Ich denke grundsätzlich, dass man am Anfang die größten Pflöcke einschlägt. Nicht nur in dem, was man an Handlung erzählt, sondern vor allem darin, was der Leser über die Welt erfährt. Ich gehe als Leser mit einer gewissen Erwartungshaltung in einen Text, Dinge wie: Leute müssen essen, sonst verhungern sie. Tagsüber scheint die Sonne und nachts ist es dunkel. Ein schwacher König ist ein toter König. Auf sein Leben sollte man gut aufpassen, denn man hat nur eins. Etc. etc. Das ist die Summe aus all dessen, was ich persönlich erlebt und gelesen habe. Je nachdem, ob diese Informationen (nicht explizit, sondern einfach durch die Erzählung selbst) bestätigt oder abgeändert werden, zimmere ich mir ein geistiges Bild von der Welt im Text. Und in weiterer Folge erwarte ich mir, dass die Figuren sich in diesem Rahmen schlüssig verhalten.

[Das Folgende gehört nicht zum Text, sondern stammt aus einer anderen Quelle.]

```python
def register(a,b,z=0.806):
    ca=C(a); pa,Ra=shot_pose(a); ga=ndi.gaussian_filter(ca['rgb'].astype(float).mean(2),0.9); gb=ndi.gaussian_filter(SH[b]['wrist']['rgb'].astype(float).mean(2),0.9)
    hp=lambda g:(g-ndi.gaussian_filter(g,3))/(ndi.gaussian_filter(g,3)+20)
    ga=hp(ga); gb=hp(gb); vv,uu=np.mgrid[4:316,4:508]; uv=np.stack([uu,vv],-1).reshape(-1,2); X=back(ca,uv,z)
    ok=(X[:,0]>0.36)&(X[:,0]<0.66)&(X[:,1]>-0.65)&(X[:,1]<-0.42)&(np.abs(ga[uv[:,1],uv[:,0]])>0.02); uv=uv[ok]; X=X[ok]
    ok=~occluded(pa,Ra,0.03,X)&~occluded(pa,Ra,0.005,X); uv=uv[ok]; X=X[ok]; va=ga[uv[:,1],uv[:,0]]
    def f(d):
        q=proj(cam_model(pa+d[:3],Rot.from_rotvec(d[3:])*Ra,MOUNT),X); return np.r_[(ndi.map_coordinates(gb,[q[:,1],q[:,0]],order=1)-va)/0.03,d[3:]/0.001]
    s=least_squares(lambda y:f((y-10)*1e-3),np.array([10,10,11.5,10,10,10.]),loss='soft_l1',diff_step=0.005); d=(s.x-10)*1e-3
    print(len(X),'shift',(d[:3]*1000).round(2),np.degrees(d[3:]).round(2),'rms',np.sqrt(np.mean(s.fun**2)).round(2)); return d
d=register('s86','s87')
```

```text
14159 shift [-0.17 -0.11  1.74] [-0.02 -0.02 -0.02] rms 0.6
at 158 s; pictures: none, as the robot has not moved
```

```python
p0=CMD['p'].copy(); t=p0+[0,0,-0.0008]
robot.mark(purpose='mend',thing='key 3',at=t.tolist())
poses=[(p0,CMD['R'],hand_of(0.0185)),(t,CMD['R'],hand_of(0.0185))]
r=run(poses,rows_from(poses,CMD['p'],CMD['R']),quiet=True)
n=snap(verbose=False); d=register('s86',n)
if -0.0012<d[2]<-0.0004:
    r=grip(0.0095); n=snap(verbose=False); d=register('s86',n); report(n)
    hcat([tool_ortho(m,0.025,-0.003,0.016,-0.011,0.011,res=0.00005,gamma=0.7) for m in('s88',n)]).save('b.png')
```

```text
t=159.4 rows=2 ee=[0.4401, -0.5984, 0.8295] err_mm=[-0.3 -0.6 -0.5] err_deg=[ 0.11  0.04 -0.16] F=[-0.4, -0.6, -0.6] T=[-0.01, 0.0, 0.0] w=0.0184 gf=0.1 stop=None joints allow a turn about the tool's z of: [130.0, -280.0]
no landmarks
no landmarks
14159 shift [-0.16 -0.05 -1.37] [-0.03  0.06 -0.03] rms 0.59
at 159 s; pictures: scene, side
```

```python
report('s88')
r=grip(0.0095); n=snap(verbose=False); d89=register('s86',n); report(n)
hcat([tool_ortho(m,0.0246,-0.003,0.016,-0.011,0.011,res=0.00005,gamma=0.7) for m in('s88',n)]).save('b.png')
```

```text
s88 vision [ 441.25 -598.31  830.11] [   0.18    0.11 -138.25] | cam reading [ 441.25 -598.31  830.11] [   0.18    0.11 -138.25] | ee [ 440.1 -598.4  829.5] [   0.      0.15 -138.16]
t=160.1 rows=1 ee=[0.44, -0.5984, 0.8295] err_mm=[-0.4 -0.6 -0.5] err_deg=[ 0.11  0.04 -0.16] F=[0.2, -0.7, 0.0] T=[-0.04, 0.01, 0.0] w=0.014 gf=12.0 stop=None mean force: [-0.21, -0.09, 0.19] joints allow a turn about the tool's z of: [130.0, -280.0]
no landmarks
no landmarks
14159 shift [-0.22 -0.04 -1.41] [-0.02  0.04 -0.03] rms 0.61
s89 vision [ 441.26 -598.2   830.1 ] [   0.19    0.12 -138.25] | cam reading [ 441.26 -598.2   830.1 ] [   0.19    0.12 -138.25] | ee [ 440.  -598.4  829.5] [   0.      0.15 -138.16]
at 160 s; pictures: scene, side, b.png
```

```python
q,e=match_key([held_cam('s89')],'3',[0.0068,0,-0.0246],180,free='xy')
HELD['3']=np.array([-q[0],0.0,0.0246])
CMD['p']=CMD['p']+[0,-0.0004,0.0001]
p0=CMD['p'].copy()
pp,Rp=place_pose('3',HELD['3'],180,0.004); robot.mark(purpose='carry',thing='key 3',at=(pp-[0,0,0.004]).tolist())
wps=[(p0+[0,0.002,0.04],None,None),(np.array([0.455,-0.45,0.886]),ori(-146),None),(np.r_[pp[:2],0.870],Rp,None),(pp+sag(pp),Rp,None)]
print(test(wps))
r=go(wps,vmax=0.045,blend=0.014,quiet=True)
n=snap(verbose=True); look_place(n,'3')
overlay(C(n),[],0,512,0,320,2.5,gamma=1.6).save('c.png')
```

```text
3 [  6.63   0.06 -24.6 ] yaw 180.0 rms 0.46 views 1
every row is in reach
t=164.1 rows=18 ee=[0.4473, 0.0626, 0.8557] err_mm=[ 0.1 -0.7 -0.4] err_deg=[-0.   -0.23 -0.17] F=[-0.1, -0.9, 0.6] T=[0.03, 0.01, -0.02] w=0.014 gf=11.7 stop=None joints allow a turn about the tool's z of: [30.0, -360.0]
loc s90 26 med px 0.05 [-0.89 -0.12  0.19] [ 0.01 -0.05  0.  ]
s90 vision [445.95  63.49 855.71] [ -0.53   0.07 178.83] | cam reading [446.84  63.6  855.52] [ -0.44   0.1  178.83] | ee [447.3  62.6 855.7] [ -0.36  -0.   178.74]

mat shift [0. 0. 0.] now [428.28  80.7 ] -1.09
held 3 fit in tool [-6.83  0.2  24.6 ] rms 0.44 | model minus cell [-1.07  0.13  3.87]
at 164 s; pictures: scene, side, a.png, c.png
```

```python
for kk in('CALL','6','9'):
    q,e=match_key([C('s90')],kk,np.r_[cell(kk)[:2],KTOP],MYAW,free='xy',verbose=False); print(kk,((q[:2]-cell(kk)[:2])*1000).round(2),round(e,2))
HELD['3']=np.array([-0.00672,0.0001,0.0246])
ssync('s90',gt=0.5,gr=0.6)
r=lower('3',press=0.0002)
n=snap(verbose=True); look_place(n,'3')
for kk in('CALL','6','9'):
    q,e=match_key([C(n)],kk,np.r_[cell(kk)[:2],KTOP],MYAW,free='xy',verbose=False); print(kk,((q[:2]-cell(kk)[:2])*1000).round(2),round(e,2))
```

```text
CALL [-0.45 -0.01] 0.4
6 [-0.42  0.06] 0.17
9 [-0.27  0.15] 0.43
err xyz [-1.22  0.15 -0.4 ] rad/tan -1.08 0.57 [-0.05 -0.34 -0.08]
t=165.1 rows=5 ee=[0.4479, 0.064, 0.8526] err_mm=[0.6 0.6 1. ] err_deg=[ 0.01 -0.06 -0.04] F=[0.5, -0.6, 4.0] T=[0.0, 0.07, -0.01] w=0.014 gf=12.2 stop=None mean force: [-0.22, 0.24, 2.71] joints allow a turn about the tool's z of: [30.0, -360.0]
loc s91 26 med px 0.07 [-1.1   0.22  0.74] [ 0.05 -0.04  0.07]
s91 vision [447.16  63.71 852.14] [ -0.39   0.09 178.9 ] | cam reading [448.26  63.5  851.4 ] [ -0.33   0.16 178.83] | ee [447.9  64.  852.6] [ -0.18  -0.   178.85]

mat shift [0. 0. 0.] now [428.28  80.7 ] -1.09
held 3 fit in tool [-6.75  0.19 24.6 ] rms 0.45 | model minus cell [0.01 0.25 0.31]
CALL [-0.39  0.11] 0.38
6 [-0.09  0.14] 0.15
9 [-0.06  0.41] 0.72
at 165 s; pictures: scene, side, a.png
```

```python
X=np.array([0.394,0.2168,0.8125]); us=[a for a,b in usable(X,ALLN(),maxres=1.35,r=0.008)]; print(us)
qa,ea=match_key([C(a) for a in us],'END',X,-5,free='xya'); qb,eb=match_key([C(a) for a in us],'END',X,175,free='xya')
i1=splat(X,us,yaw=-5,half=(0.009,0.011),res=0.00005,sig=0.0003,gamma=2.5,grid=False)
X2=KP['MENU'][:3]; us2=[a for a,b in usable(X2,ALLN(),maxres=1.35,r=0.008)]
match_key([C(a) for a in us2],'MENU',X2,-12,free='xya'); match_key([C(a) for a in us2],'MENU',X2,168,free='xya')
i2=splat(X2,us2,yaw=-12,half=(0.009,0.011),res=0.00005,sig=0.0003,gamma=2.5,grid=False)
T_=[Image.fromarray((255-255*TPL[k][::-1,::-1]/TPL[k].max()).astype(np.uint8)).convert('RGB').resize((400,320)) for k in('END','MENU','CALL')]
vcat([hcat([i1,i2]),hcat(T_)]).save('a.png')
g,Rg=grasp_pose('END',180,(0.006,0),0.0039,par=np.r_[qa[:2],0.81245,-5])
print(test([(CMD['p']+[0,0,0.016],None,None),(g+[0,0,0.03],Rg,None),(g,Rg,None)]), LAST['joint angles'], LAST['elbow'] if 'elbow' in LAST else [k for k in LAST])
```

Außerdem beginne ich ja auch der Erzählstimme zu vertrauen, denn sie gibt mir einen Großteil meiner Informationen und vor allem macht sie mir ja auch klar, wie erzählt wird und das Ganze zu verstehen ist. Wenn du z.B. in die Texte von Alopex Lagopus reinschaust, dann weißt du zwei Sätze nach Beginn: "Ok, ich fange schon mal besser vorsorglich an zu grinsen, denn gleich wird es lustig. Und ich werde mich hüten, diesem charmanten Plappermaul von Erzähler alles zu glauben. Wir befinden uns im ironischen Meer und es ist kein Land in Sicht."
Am Anfang falsche Fährten zu legen, kann ein ästhetisch sehr reizvolles Verfahren sein, aber es erfodert da wirklich allerhöchste Meisterschaft, den Leser nicht zu verprellen. Also: Sollte jetzt im weiteren Verlauf der feine Herr Hauptmann plötzlich meine Identifikations-Figur werden (und ich sollte ihn dann auch noch gern haben) bin ich sehr gespannt, wie du das anstellen willst Aktuell steht mein Sympathie-Barometer für ihn irgendwo im tiefroten Bereich. Wenn es aber eine andere neue Figur sein soll, dann sollte sie bald auftauchen, denn ich gewöhne mich mit jeder Zeile mehr an das, was ich schon über den Text zu wissen glaube.
Wann gebe ich dem Leser welche Info an die Hand, ohne ein Augenrollen zu ernten?
Die beste Variante ist wohl: Infos erschließen sich aus dem, was passiert und wie gehandelt wird. Für mich wäre es schon logisch, wenn sich jeman in diesem marschierenden Heer mal darüber unterhält, was ihnen vermutlich bevorsteht. Aktuell ist es ja irgendwie etwas seltsam: Die marschieren auf einen Kampf mit einer Bestie zu und anstatt darüber zu rätseln, was es für eine Bestie ist, warum sie die Prinzessin geraubt hat, wie die eigenen Chancen stehen, etc. Aktuell kritisert nur ein einzelner Soldat sozusagen die verfallenen Immobilienpreise, weil die Gegend so trostlos ist und dringend mal wieder eine Flurreinigungsaktion vertragen könnte Da bin ich wieder bei dem, was ich zu Anfang geschrieben habe: Es ist nicht das, was Leute, die auf eine Schlacht zusteuern, meiner Erwartung nach miteinander reden. Wenn sie überhaupt reden, dann nicht das.
Ich meine, die Prämisse der Geschichte ist ja schon sehr, sehr simpel gestrickt. Ein Fantasy-Epos ist hier so gar nicht mein Anspruch.
Ist mir natürlich auch klar, aber auch bei kurzen Geschichten finde ich es wichtig, dass es in sich stimmig ist. Ist manchmal sogar schwieriger als bei langen Sequenzen Aber mach dir jetzt nicht zu viele Gedanken, sondern schreib einfach mal das fertig, was du dir vorgestellt hast.